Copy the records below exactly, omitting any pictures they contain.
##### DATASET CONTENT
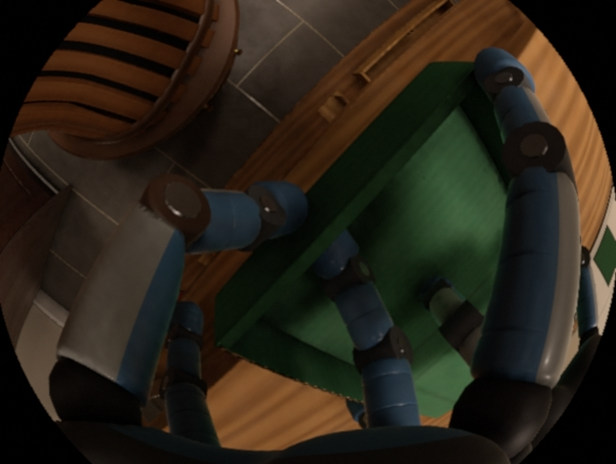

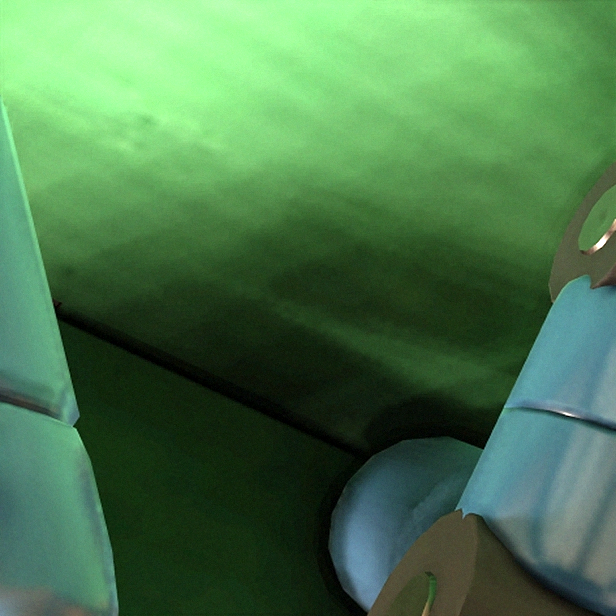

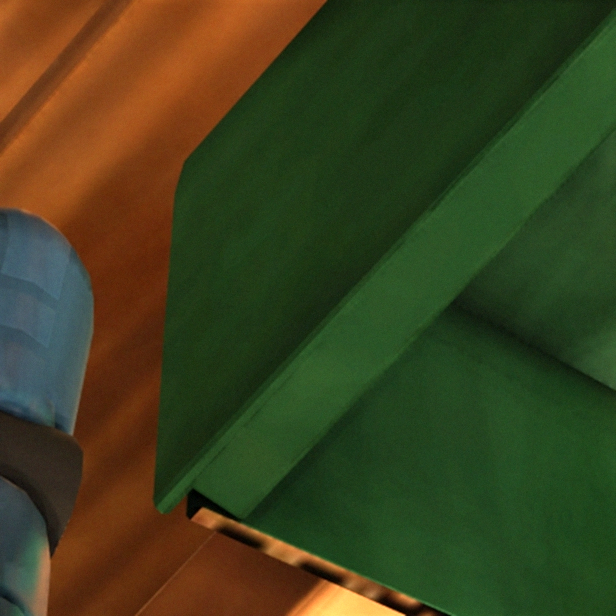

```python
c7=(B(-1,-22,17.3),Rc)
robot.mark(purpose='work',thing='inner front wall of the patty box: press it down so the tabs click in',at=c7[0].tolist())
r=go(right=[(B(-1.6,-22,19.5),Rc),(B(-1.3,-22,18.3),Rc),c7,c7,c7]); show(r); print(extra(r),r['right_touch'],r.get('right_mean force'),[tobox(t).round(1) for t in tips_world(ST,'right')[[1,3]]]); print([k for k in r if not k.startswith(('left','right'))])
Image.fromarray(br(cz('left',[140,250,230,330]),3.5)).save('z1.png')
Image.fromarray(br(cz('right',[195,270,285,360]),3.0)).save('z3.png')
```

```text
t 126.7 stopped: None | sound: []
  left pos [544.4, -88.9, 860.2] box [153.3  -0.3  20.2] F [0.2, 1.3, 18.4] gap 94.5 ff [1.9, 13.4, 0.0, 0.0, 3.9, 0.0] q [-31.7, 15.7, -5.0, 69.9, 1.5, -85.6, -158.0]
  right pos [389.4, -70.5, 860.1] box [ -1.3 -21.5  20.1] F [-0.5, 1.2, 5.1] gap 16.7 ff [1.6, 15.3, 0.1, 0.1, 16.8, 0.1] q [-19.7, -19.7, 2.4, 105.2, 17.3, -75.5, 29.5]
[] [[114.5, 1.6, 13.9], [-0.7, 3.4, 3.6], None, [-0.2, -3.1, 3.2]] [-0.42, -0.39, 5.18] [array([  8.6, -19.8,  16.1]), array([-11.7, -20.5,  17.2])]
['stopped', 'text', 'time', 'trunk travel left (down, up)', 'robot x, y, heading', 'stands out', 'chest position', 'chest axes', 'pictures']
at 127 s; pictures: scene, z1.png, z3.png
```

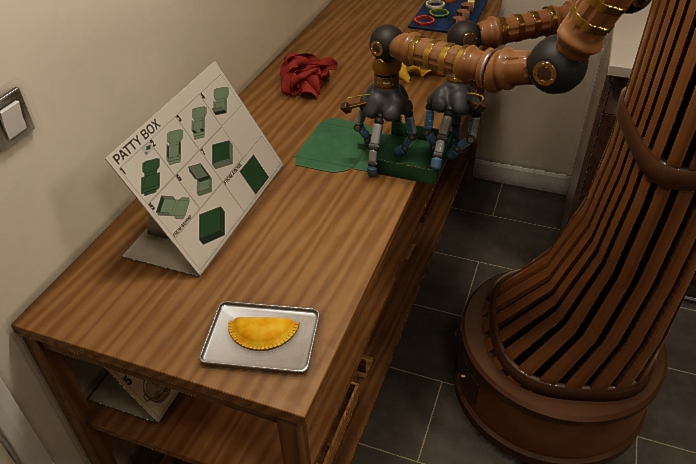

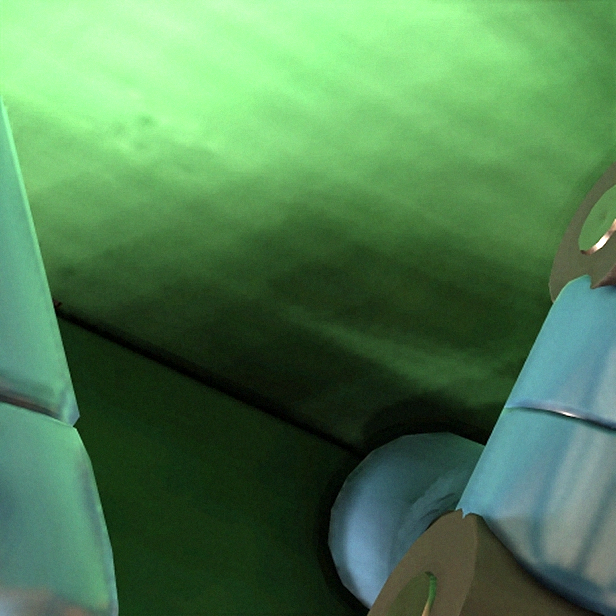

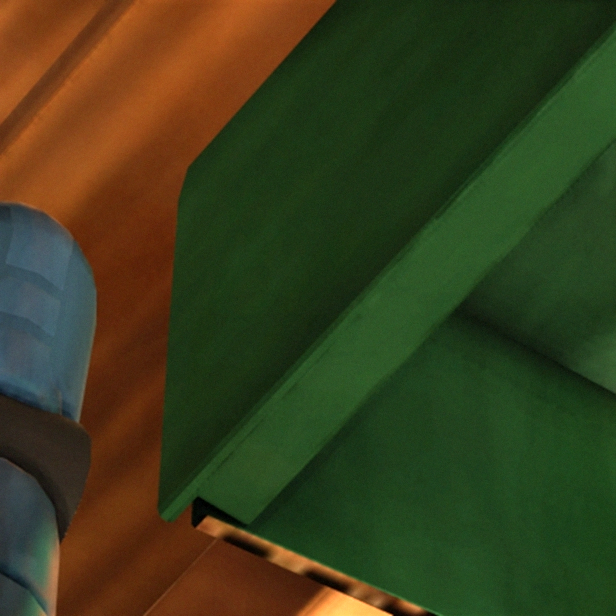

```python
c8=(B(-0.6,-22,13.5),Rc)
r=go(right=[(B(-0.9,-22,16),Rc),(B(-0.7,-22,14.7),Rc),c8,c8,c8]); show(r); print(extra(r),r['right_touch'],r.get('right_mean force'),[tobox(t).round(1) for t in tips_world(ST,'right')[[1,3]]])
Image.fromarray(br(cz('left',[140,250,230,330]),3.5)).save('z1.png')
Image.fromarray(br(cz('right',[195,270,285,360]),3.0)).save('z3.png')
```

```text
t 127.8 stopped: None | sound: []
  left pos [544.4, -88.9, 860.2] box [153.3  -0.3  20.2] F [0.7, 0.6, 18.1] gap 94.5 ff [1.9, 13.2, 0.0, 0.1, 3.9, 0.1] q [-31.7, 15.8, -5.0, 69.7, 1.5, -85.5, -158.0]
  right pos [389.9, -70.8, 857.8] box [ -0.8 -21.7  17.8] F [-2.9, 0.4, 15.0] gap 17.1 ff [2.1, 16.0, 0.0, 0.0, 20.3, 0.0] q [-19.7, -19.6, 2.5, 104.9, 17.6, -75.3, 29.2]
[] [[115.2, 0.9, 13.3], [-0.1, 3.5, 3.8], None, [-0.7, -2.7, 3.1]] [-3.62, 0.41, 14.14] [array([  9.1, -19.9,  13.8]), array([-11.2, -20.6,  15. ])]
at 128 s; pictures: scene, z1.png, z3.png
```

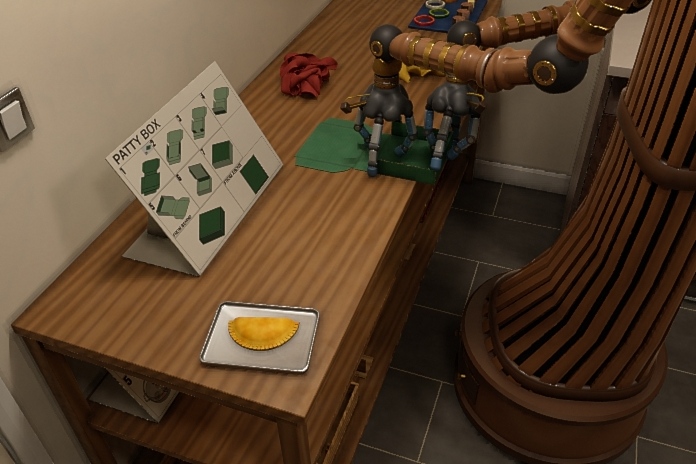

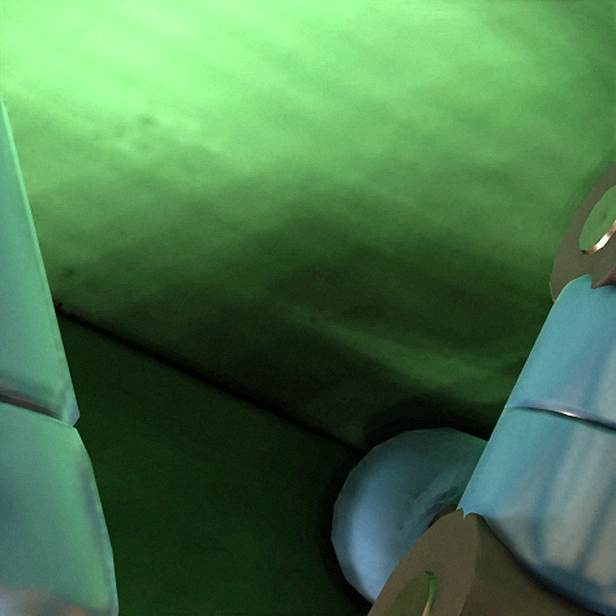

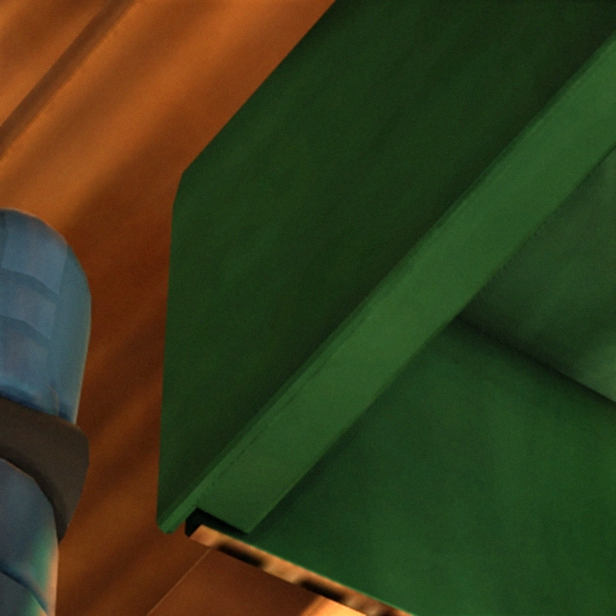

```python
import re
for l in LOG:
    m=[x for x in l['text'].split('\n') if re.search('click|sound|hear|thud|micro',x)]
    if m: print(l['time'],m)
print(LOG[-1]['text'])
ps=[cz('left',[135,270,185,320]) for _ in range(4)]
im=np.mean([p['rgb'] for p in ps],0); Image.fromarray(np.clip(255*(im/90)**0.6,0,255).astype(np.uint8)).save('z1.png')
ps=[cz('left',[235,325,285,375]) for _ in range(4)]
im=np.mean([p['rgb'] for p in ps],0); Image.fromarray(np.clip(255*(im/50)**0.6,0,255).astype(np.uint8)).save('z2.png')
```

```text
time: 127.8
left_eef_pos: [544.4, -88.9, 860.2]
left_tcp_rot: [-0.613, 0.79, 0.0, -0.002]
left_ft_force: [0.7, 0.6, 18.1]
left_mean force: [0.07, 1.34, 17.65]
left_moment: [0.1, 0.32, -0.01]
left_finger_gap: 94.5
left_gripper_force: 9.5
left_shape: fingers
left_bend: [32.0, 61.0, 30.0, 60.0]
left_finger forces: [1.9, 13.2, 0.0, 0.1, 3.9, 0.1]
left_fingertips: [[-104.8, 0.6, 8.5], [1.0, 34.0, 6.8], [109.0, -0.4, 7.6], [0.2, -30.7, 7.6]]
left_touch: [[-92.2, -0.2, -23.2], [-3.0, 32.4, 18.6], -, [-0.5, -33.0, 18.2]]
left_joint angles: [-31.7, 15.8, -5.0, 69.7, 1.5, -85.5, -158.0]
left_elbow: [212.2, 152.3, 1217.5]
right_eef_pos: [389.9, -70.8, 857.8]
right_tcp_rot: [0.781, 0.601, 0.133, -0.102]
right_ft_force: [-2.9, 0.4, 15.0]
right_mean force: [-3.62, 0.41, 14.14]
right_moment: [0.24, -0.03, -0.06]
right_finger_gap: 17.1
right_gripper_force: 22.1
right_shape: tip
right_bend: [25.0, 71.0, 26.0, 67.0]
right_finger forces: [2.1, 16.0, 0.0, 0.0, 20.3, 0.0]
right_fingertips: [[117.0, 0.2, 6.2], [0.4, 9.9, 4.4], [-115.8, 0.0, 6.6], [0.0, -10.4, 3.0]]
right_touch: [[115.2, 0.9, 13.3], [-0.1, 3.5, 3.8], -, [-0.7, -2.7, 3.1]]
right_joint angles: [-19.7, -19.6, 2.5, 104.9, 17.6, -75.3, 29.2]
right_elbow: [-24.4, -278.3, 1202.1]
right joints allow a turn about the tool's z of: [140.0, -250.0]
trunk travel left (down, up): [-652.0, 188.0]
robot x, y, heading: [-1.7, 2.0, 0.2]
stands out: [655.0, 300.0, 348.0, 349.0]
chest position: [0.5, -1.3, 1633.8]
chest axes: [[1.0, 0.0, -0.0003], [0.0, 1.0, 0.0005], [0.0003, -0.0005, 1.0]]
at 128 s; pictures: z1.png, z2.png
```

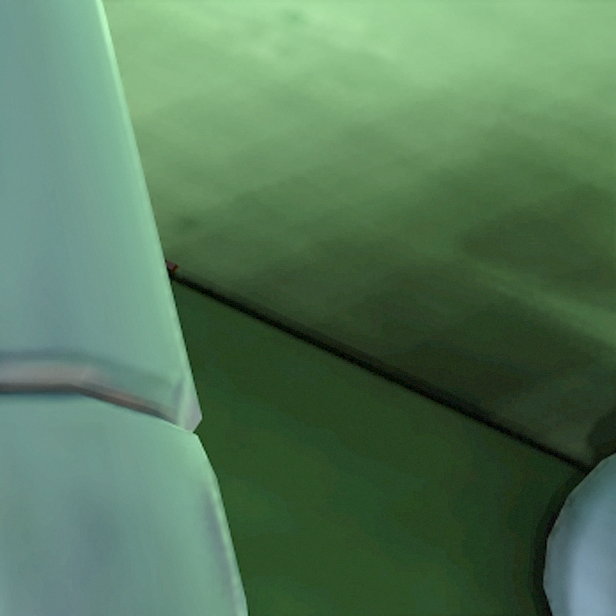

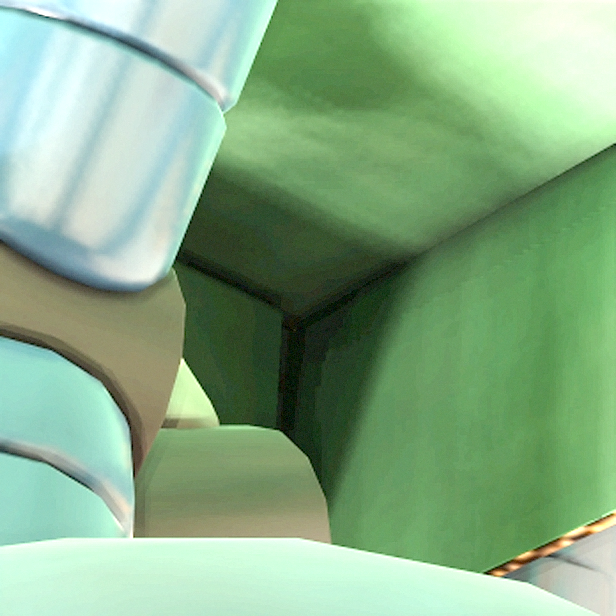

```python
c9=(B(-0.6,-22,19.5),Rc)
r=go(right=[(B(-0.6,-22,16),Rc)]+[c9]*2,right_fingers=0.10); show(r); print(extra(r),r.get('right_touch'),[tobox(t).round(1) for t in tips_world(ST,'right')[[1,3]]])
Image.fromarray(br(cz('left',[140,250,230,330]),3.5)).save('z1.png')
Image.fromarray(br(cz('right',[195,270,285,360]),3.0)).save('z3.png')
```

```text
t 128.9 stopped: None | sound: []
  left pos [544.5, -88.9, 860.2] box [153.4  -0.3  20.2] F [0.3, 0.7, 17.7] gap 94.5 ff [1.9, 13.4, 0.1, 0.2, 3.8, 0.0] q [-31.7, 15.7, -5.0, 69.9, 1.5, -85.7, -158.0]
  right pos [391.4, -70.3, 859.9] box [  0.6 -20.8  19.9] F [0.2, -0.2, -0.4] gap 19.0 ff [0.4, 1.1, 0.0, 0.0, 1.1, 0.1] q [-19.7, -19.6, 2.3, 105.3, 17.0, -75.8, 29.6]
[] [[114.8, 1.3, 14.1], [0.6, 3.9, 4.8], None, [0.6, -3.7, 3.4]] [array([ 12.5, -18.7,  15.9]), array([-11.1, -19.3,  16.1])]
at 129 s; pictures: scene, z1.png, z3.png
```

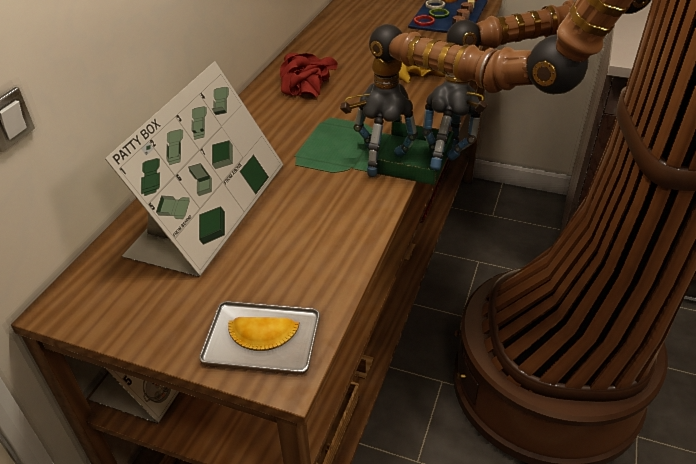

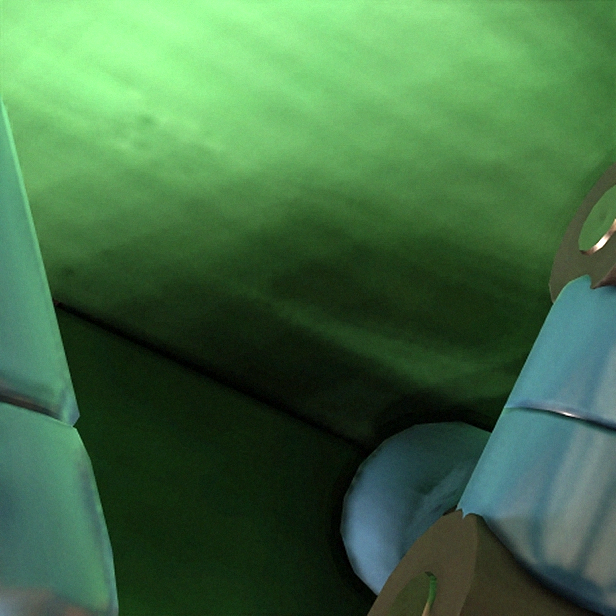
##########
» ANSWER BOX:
```python
c7=(B(-1,-22,17.3),Rc)
robot.mark(purpose='work',thing='inner front wall of the patty box: press it down so the tabs click in',at=c7[0].tolist())
r=go(right=[(B(-1.6,-22,19.5),Rc),(B(-1.3,-22,18.3),Rc),c7,c7,c7]); show(r); print(extra(r),r['right_touch'],r.get('right_mean force'),[tobox(t).round(1) for t in tips_world(ST,'right')[[1,3]]]); print([k for k in r if not k.startswith(('left','right'))])
Image.fromarray(br(cz('left',[140,250,230,330]),3.5)).save('z1.png')
Image.fromarray(br(cz('right',[195,270,285,360]),3.0)).save('z3.png')
```

```text
t 126.7 stopped: None | sound: []
  left pos [544.4, -88.9, 860.2] box [153.3  -0.3  20.2] F [0.2, 1.3, 18.4] gap 94.5 ff [1.9, 13.4, 0.0, 0.0, 3.9, 0.0] q [-31.7, 15.7, -5.0, 69.9, 1.5, -85.6, -158.0]
  right pos [389.4, -70.5, 860.1] box [ -1.3 -21.5  20.1] F [-0.5, 1.2, 5.1] gap 16.7 ff [1.6, 15.3, 0.1, 0.1, 16.8, 0.1] q [-19.7, -19.7, 2.4, 105.2, 17.3, -75.5, 29.5]
[] [[114.5, 1.6, 13.9], [-0.7, 3.4, 3.6], None, [-0.2, -3.1, 3.2]] [-0.42, -0.39, 5.18] [array([  8.6, -19.8,  16.1]), array([-11.7, -20.5,  17.2])]
['stopped', 'text', 'time', 'trunk travel left (down, up)', 'robot x, y, heading', 'stands out', 'chest position', 'chest axes', 'pictures']
at 127 s; pictures: scene, z1.png, z3.png
```




```python
c8=(B(-0.6,-22,13.5),Rc)
r=go(right=[(B(-0.9,-22,16),Rc),(B(-0.7,-22,14.7),Rc),c8,c8,c8]); show(r); print(extra(r),r['right_touch'],r.get('right_mean force'),[tobox(t).round(1) for t in tips_world(ST,'right')[[1,3]]])
Image.fromarray(br(cz('left',[140,250,230,330]),3.5)).save('z1.png')
Image.fromarray(br(cz('right',[195,270,285,360]),3.0)).save('z3.png')
```

```text
t 127.8 stopped: None | sound: []
  left pos [544.4, -88.9, 860.2] box [153.3  -0.3  20.2] F [0.7, 0.6, 18.1] gap 94.5 ff [1.9, 13.2, 0.0, 0.1, 3.9, 0.1] q [-31.7, 15.8, -5.0, 69.7, 1.5, -85.5, -158.0]
  right pos [389.9, -70.8, 857.8] box [ -0.8 -21.7  17.8] F [-2.9, 0.4, 15.0] gap 17.1 ff [2.1, 16.0, 0.0, 0.0, 20.3, 0.0] q [-19.7, -19.6, 2.5, 104.9, 17.6, -75.3, 29.2]
[] [[115.2, 0.9, 13.3], [-0.1, 3.5, 3.8], None, [-0.7, -2.7, 3.1]] [-3.62, 0.41, 14.14] [array([  9.1, -19.9,  13.8]), array([-11.2, -20.6,  15. ])]
at 128 s; pictures: scene, z1.png, z3.png
```




```python
import re
for l in LOG:
    m=[x for x in l['text'].split('\n') if re.search('click|sound|hear|thud|micro',x)]
    if m: print(l['time'],m)
print(LOG[-1]['text'])
ps=[cz('left',[135,270,185,320]) for _ in range(4)]
im=np.mean([p['rgb'] for p in ps],0); Image.fromarray(np.clip(255*(im/90)**0.6,0,255).astype(np.uint8)).save('z1.png')
ps=[cz('left',[235,325,285,375]) for _ in range(4)]
im=np.mean([p['rgb'] for p in ps],0); Image.fromarray(np.clip(255*(im/50)**0.6,0,255).astype(np.uint8)).save('z2.png')
```

```text
time: 127.8
left_eef_pos: [544.4, -88.9, 860.2]
left_tcp_rot: [-0.613, 0.79, 0.0, -0.002]
left_ft_force: [0.7, 0.6, 18.1]
left_mean force: [0.07, 1.34, 17.65]
left_moment: [0.1, 0.32, -0.01]
left_finger_gap: 94.5
left_gripper_force: 9.5
left_shape: fingers
left_bend: [32.0, 61.0, 30.0, 60.0]
left_finger forces: [1.9, 13.2, 0.0, 0.1, 3.9, 0.1]
left_fingertips: [[-104.8, 0.6, 8.5], [1.0, 34.0, 6.8], [109.0, -0.4, 7.6], [0.2, -30.7, 7.6]]
left_touch: [[-92.2, -0.2, -23.2], [-3.0, 32.4, 18.6], -, [-0.5, -33.0, 18.2]]
left_joint angles: [-31.7, 15.8, -5.0, 69.7, 1.5, -85.5, -158.0]
left_elbow: [212.2, 152.3, 1217.5]
right_eef_pos: [389.9, -70.8, 857.8]
right_tcp_rot: [0.781, 0.601, 0.133, -0.102]
right_ft_force: [-2.9, 0.4, 15.0]
right_mean force: [-3.62, 0.41, 14.14]
right_moment: [0.24, -0.03, -0.06]
right_finger_gap: 17.1
right_gripper_force: 22.1
right_shape: tip
right_bend: [25.0, 71.0, 26.0, 67.0]
right_finger forces: [2.1, 16.0, 0.0, 0.0, 20.3, 0.0]
right_fingertips: [[117.0, 0.2, 6.2], [0.4, 9.9, 4.4], [-115.8, 0.0, 6.6], [0.0, -10.4, 3.0]]
right_touch: [[115.2, 0.9, 13.3], [-0.1, 3.5, 3.8], -, [-0.7, -2.7, 3.1]]
right_joint angles: [-19.7, -19.6, 2.5, 104.9, 17.6, -75.3, 29.2]
right_elbow: [-24.4, -278.3, 1202.1]
right joints allow a turn about the tool's z of: [140.0, -250.0]
trunk travel left (down, up): [-652.0, 188.0]
robot x, y, heading: [-1.7, 2.0, 0.2]
stands out: [655.0, 300.0, 348.0, 349.0]
chest position: [0.5, -1.3, 1633.8]
chest axes: [[1.0, 0.0, -0.0003], [0.0, 1.0, 0.0005], [0.0003, -0.0005, 1.0]]
at 128 s; pictures: z1.png, z2.png
```



```python
c9=(B(-0.6,-22,19.5),Rc)
r=go(right=[(B(-0.6,-22,16),Rc)]+[c9]*2,right_fingers=0.10); show(r); print(extra(r),r.get('right_touch'),[tobox(t).round(1) for t in tips_world(ST,'right')[[1,3]]])
Image.fromarray(br(cz('left',[140,250,230,330]),3.5)).save('z1.png')
Image.fromarray(br(cz('right',[195,270,285,360]),3.0)).save('z3.png')
```

```text
t 128.9 stopped: None | sound: []
  left pos [544.5, -88.9, 860.2] box [153.4  -0.3  20.2] F [0.3, 0.7, 17.7] gap 94.5 ff [1.9, 13.4, 0.1, 0.2, 3.8, 0.0] q [-31.7, 15.7, -5.0, 69.9, 1.5, -85.7, -158.0]
  right pos [391.4, -70.3, 859.9] box [  0.6 -20.8  19.9] F [0.2, -0.2, -0.4] gap 19.0 ff [0.4, 1.1, 0.0, 0.0, 1.1, 0.1] q [-19.7, -19.6, 2.3, 105.3, 17.0, -75.8, 29.6]
[] [[114.8, 1.3, 14.1], [0.6, 3.9, 4.8], None, [0.6, -3.7, 3.4]] [array([ 12.5, -18.7,  15.9]), array([-11.1, -19.3,  16.1])]
at 129 s; pictures: scene, z1.png, z3.png
```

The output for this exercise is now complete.